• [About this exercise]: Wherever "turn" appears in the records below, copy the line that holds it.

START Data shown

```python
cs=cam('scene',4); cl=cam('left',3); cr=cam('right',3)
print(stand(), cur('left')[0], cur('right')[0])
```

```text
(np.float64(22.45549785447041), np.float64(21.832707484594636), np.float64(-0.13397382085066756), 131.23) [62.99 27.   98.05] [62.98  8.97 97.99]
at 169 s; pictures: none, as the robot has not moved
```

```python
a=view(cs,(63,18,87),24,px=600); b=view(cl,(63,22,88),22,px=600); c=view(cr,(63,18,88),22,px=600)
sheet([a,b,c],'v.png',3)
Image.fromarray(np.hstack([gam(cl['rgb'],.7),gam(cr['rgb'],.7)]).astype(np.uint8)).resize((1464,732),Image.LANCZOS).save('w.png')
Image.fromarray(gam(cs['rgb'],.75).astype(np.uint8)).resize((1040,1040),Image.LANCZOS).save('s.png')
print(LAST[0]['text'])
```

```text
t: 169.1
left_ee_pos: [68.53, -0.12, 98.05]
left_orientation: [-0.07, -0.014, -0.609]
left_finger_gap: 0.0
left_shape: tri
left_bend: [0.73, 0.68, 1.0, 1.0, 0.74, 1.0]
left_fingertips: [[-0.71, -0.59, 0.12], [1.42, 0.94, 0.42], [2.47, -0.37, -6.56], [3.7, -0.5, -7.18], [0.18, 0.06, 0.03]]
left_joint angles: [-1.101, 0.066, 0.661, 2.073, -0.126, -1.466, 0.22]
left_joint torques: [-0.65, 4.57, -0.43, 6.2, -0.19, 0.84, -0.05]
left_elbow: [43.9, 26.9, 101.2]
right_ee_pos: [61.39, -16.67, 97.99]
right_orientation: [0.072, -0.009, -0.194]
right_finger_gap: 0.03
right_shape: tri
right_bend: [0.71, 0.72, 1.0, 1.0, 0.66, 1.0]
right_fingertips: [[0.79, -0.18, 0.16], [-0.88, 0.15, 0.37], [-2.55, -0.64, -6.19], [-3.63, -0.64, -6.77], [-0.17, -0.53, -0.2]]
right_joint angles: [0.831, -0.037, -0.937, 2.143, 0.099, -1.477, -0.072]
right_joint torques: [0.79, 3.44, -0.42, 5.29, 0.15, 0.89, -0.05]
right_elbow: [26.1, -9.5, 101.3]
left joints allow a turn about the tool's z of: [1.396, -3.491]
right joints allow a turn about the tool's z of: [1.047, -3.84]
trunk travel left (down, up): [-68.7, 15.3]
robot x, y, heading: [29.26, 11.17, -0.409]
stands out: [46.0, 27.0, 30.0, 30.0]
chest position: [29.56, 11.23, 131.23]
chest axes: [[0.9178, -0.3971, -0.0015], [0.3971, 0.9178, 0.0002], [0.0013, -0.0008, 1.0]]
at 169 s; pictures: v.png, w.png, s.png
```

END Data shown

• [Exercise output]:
left joints allow a turn about the tool's z of: [1.396, -3.491]
right joints allow a turn about the tool's z of: [1.047, -3.84]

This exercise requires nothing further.